Electronic properties and photocatalytic characteristics with high solar-to-hydrogen efficiency in a promising S-scheme Hf2CO2/SiS2 heterojunction: First-principles calculations

Abstract

The structural, electronic, and optical properties of the Hf₂CO₂/SiS₂ heterojunction were analyzed using first-principles calculations, and the effects of biaxial strains on its band structure and optical absorption were also investigated. The results show that the Hf₂CO₂/SiS₂ heterojunction exhibits an indirect bandgap of 1.05 eV and non-trivial band overlap, which facilitates efficient charge separation and transport.
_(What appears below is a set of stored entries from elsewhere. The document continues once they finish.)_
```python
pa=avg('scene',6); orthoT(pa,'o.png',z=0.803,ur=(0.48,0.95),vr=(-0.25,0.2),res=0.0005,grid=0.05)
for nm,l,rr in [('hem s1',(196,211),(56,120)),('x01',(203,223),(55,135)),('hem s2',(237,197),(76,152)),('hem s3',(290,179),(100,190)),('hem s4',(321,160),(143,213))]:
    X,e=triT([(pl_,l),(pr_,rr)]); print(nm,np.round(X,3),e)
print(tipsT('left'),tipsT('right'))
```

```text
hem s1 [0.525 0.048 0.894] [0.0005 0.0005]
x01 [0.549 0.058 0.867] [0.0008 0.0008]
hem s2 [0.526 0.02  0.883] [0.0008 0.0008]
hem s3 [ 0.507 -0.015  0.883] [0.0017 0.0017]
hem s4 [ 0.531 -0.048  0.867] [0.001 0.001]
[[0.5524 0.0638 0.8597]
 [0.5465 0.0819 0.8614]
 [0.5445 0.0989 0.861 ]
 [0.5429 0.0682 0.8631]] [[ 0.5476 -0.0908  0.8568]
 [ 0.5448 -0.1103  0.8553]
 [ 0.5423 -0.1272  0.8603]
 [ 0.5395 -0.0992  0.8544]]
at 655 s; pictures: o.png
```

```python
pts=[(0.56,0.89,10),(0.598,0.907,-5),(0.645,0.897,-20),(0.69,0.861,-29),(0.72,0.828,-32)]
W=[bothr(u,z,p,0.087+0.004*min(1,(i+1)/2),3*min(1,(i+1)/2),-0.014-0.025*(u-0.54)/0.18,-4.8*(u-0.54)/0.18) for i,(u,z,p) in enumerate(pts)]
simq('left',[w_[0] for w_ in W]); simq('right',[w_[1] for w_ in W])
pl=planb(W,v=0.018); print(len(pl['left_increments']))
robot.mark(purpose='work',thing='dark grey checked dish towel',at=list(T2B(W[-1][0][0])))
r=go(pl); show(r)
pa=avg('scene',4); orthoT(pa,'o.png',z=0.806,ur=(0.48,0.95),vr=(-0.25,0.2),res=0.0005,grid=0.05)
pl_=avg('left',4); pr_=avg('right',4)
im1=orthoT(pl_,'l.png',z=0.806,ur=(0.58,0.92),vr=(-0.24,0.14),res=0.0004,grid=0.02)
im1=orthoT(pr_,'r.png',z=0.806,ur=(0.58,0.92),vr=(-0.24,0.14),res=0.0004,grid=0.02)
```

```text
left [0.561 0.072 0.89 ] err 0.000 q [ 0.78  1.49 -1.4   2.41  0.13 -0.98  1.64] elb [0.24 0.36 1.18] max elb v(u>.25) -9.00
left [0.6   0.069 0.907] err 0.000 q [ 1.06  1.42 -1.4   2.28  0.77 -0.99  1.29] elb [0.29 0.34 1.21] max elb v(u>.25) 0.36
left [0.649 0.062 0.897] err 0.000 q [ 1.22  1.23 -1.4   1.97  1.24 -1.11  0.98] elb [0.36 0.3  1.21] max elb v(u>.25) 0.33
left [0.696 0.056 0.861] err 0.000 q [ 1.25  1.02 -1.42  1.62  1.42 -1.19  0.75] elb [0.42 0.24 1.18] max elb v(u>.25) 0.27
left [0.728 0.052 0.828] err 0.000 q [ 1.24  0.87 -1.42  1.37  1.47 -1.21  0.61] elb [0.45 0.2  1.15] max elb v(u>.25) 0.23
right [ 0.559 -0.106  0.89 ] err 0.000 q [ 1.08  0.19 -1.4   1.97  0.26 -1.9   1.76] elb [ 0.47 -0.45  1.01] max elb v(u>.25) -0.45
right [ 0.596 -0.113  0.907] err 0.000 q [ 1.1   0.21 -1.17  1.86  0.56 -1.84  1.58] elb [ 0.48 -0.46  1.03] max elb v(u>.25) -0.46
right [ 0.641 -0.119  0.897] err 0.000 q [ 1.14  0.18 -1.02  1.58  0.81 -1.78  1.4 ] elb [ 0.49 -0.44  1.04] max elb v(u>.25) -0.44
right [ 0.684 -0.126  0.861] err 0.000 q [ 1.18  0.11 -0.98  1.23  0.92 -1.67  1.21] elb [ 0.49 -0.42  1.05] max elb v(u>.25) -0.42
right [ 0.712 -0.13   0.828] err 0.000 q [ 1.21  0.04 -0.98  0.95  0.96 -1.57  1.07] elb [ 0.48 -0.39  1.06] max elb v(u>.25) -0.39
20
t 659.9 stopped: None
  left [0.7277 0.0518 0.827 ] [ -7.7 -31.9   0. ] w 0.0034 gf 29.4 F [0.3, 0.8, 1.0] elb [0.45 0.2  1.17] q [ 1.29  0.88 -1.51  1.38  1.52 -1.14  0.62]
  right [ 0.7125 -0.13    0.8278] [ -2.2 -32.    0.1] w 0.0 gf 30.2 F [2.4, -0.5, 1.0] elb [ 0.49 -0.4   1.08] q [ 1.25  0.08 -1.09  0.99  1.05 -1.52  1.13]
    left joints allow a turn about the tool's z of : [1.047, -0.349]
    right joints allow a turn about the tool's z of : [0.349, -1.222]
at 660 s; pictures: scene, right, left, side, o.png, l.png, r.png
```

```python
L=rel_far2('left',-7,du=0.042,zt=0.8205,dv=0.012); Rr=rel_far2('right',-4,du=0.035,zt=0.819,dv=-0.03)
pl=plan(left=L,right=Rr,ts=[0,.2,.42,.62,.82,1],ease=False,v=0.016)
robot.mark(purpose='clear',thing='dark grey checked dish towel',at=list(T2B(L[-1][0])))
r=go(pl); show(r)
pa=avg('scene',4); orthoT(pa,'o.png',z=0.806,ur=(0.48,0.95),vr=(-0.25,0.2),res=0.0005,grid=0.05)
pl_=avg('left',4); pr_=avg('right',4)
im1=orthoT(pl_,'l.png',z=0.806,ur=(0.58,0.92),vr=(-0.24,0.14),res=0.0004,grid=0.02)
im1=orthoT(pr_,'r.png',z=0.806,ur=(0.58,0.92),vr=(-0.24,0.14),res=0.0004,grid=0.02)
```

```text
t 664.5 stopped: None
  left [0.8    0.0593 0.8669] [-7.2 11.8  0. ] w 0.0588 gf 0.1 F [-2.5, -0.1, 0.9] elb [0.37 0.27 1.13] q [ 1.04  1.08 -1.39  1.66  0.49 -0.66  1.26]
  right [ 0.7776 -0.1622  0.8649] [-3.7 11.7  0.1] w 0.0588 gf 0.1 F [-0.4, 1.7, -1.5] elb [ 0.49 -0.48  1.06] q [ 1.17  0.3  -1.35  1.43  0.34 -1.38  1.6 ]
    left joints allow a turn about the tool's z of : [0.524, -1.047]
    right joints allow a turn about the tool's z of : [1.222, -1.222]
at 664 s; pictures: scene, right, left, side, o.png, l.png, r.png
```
Differential charge density analysis reveals charge transfer at the interface, forming an intrinsic electric field that enhances the separation of photogenerated carriers and thereby improves photocatalytic performance. The Hf₂CO₂/SiS₂ heterojunction aligns with the S-scheme heterojunction model, enabling effective separation of photogenerated electron-hole pairs. Optical analysis shows significant light absorption in the UV and visible regions, with a redshift compared to monolayer materials. The predicted solar-to-hydrogen (STH) conversion efficiency of the Hf₂CO₂/SiS₂ heterojunction reaches 55.20 %, highlighting its potential for photocatalytic hydrogen production. Surface modification through elemental doping optimizes hydrogen evolution reaction (HER) activity of the Hf₂CO₂/SiS₂ heterojunction, ensuring exothermic reactions. Under alkaline conditions, the oxygen evolution reaction (OER) process of the Hf₂CO₂/SiS₂ heterojunction is spontaneous. Biaxial strain tuning further optimizes the bandgap and optical absorption properties of the Hf₂CO₂/SiS₂ heterojunction, thereby enhancing its photocatalytic performance. The research provides highly potential candidate materials for exploring efficient hydrogen evolution catalysts.